Il est écrit que jamais la coupe de France ne se déroulera en la ville des "Gones" sous un ciel lumineux et brillant d'un éclatant soleil. Il a plu en effet samedi et ce matin la cité des soyeux s'est une nouvelle fois encore éveillée avec son habituellement manteau grisâtre. Les prévisions atmosphériques ne sont pas très rassurantes. C'est donc par temps sombre et brumeux que l'on craint de voir se dérouler la demi-finale la plus importante opposant Marseille au Red Star. Les dieux ne seront donc guère disposés à nous gratifier pour une fête aussi belle de la balle ronde, de l'heureuse parure de maître Phébus ; regrettons-le et souhaitons qu'un jour prochain les sportifs entreront dans leurs grâces.

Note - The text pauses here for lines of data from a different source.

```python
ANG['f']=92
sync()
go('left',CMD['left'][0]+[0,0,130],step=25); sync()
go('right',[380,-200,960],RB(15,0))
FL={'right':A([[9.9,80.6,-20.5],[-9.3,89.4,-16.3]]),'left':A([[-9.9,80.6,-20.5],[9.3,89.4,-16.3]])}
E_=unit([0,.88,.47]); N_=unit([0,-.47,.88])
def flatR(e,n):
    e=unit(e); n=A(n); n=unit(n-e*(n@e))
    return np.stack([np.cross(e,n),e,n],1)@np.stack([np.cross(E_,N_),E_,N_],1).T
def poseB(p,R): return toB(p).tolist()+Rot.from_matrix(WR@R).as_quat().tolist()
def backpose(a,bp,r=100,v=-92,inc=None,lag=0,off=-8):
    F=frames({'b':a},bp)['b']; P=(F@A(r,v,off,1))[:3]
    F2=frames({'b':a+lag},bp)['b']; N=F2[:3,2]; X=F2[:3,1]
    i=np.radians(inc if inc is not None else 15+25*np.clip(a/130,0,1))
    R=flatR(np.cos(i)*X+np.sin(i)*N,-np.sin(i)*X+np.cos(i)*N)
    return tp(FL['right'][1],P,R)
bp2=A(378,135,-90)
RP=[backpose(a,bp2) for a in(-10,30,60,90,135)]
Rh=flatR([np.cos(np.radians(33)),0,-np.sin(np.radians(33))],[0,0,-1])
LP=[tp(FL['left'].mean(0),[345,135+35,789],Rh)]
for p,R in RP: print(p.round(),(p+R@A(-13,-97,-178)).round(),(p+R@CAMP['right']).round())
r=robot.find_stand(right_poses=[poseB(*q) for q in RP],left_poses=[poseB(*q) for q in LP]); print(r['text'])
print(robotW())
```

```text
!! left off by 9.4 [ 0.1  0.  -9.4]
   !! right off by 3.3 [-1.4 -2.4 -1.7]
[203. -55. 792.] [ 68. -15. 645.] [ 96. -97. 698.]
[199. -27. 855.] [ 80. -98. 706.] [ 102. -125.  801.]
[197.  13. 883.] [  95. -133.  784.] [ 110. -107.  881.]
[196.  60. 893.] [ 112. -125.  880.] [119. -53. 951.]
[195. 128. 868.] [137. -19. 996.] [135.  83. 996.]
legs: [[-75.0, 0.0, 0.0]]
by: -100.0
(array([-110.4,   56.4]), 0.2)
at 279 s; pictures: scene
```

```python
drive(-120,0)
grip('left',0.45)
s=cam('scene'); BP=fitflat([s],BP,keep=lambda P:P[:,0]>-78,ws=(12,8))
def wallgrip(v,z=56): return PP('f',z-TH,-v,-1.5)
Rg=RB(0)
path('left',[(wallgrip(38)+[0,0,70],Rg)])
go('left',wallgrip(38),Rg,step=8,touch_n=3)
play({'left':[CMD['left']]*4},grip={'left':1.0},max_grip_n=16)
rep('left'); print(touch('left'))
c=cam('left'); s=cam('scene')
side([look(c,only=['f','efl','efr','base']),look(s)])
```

La situation géographique merveilleuse de Lyon gratifie assez souvent les administrés du président Herriot de rencontres à rendre jalouses bien d'autres villes ; qu'importent ces avantages ! Ils ont été favorables à l'évolution de la balle ronde dans cet région où autrefois l'on marquait un net désintéressement pour notre sport favori au bénéfice du rugby. Aujourd'hui le public Lyonnais est entièrement acquis aux beautés de la ronde ; la preuve en est dans la rencontre qui, il y a un mois, opposait Sochaux à Marseille et pour laquelle le Stade des Iris s'avéra nettement insuffisant pour recevoir le très nombreux public désireux d'assister à ce choc mémorable. C'est dire la place qu'occupe désormais le football chez les soyeux et le populaire et brillant accueil que les sportifs lyonnais réservent à chacune des rencontres de Coupe se déroulant sur leur territoire.

Les " Gones " auront donc aujourd'hui le privilège de voir aux prises deux clubs au passé glorieux : le Red Star, quatre fois vainqueur de la Coupe, et l'Olympique de Marseille qui a inscrit trois fois son nom au palmarès de l'épreuve.

Paris contre Sud-Est ? Marseille ou Red Star ? Les paris sont ouverts. Qui va, dans quelques heures, gagner cette dernière épreuve avant la triomphale finale ? Les deux équipes se valent ; toutes deux sont des spécialistes de ce genre de coup et peuvent émettre d'égales prétentions. Cette incertitude qui fait le charme angoissant du sport plane certainement dans tous les coeurs des sportifs de France, même dans ceux des partisans les plus enthousiastes de chacun des deux onze .

C'est qu'en effet les Parisiens ont montré ces temps derniers une admirable forme ; les Sétois en firent tout dernièrement encore la triste expérience. Leur " onze " est composé de joueurs à l'expérience éprouvée et compte parmi l'un des plus difficiles à manoeuvrer en Coupe de France.

De leur côté, les Phocéens, depuis leur éclatant succès sur les " Lions de Peugeot " se sont tout spécialement préparé pour la rencontre d'aujourd'hui et ont la conviction d'obtenir un très joli résultat.

Deux adversaires aussi près l'un de l'autre nous réservent donc un match passionnant dont les diverses phases tiendront le public constamment en haleine.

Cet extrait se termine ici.